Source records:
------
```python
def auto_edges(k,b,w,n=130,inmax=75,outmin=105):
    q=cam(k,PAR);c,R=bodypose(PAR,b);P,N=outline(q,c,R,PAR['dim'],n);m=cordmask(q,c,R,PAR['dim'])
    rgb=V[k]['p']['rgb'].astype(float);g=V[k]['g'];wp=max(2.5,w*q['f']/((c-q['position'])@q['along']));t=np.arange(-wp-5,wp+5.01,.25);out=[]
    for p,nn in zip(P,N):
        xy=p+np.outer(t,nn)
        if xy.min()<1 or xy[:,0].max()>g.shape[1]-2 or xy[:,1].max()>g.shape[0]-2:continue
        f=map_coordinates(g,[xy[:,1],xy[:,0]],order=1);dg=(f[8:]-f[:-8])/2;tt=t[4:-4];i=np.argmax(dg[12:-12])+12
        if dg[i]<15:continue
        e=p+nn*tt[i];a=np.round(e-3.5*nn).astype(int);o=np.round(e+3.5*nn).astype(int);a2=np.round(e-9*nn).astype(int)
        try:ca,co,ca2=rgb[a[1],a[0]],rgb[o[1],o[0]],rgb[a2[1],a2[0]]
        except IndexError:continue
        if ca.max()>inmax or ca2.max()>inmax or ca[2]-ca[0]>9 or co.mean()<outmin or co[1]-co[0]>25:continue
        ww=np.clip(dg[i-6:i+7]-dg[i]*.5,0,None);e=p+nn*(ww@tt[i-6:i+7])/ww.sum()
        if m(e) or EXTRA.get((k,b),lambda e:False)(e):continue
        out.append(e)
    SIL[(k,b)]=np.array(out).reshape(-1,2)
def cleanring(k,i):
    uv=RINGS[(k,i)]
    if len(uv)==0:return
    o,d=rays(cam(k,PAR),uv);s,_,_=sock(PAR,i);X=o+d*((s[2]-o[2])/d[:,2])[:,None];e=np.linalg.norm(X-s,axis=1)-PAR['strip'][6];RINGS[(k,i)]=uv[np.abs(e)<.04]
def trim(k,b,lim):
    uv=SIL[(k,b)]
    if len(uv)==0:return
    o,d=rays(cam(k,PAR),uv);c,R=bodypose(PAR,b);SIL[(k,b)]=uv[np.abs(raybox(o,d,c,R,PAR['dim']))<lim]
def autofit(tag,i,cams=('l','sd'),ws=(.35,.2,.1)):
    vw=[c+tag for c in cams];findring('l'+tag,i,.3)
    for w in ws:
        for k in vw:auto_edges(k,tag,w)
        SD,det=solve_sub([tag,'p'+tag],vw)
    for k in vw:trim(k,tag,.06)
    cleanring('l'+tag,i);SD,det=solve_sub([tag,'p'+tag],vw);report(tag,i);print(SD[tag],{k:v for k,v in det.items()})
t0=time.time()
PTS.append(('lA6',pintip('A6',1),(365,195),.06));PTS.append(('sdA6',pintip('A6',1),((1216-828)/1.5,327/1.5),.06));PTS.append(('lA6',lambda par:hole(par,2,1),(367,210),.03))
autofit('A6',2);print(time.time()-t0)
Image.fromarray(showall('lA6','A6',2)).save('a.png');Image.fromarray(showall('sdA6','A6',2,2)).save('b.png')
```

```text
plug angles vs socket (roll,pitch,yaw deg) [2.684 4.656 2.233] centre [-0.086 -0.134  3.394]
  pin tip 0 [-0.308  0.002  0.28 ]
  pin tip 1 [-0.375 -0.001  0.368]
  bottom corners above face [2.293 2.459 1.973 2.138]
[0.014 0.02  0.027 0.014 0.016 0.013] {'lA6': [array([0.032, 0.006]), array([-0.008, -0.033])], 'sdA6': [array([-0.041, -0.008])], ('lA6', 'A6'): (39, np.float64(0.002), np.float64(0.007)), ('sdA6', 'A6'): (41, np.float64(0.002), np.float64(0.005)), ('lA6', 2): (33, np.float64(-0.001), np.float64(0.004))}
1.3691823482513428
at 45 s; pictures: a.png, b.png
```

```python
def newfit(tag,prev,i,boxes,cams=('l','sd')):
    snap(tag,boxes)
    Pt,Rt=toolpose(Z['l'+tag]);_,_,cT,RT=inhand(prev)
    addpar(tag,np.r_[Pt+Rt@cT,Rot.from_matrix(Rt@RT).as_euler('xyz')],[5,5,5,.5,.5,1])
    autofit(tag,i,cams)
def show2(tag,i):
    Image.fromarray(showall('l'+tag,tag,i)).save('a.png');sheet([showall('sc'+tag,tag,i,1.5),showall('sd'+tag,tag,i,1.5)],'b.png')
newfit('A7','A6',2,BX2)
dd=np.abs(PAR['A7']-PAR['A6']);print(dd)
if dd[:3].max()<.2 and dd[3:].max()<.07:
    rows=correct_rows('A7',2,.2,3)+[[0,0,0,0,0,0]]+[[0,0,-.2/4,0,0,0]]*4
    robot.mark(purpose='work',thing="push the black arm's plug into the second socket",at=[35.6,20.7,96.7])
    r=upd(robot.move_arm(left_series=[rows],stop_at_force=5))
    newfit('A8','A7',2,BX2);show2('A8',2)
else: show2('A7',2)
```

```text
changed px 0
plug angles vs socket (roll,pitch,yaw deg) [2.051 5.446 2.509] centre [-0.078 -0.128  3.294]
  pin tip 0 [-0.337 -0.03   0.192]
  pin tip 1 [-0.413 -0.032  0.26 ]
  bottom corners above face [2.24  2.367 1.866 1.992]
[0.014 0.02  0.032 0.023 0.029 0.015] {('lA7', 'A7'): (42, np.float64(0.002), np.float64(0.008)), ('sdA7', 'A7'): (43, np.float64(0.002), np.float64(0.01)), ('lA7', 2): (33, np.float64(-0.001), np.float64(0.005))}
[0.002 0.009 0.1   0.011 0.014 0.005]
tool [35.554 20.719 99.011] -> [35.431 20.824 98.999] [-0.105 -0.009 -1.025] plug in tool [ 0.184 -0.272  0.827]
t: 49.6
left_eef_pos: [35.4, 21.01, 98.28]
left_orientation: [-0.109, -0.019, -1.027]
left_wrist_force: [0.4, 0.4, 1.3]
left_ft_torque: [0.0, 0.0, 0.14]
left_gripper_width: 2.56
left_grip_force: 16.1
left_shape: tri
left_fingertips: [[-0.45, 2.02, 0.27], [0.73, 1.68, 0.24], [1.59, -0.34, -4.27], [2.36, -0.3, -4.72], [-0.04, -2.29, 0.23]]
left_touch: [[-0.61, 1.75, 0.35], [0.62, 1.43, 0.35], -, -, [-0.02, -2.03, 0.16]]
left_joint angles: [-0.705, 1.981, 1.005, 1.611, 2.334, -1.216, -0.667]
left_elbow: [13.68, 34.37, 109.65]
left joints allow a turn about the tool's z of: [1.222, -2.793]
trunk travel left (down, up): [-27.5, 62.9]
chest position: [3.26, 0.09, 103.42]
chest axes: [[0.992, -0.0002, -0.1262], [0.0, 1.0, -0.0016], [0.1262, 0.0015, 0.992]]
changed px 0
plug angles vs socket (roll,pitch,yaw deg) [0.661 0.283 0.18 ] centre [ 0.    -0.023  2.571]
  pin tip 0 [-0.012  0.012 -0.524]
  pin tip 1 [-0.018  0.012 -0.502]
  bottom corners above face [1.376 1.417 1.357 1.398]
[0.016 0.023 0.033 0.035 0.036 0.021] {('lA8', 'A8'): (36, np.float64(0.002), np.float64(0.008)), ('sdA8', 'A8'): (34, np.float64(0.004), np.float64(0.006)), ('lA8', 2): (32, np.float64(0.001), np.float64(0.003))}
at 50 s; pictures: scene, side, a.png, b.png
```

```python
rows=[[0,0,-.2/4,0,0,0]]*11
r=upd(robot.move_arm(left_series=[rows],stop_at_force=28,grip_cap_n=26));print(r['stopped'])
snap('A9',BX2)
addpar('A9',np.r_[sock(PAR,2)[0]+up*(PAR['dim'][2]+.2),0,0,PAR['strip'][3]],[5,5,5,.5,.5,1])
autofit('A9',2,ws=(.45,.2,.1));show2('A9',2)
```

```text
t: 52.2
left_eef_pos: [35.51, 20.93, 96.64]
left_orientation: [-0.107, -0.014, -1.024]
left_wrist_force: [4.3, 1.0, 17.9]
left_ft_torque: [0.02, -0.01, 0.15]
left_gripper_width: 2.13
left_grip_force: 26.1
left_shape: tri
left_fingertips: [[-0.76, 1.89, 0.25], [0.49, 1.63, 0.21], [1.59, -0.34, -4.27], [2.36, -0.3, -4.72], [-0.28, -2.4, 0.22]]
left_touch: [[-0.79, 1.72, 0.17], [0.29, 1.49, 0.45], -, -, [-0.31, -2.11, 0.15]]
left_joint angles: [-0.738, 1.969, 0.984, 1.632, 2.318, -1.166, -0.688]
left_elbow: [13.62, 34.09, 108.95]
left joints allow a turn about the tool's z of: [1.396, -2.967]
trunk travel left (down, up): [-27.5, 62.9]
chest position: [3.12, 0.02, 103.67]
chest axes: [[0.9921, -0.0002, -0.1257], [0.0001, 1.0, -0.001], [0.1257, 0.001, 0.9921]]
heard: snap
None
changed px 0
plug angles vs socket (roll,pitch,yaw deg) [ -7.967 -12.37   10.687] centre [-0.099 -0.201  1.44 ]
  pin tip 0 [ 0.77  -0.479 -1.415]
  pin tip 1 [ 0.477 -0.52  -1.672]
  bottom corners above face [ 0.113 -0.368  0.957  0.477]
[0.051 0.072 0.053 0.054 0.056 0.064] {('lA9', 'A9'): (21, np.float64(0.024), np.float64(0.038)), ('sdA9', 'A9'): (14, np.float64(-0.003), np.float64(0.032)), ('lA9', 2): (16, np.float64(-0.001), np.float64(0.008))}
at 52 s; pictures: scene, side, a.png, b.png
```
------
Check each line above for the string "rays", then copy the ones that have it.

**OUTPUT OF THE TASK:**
    o,d=rays(cam(k,PAR),uv);s,_,_=sock(PAR,i);X=o+d*((s[2]-o[2])/d[:,2])[:,None];e=np.linalg.norm(X-s,axis=1)-PAR['strip'][6];RINGS[(k,i)]=uv[np.abs(e)<.04]
    o,d=rays(cam(k,PAR),uv);c,R=bodypose(PAR,b);SIL[(k,b)]=uv[np.abs(raybox(o,d,c,R,PAR['dim']))<lim]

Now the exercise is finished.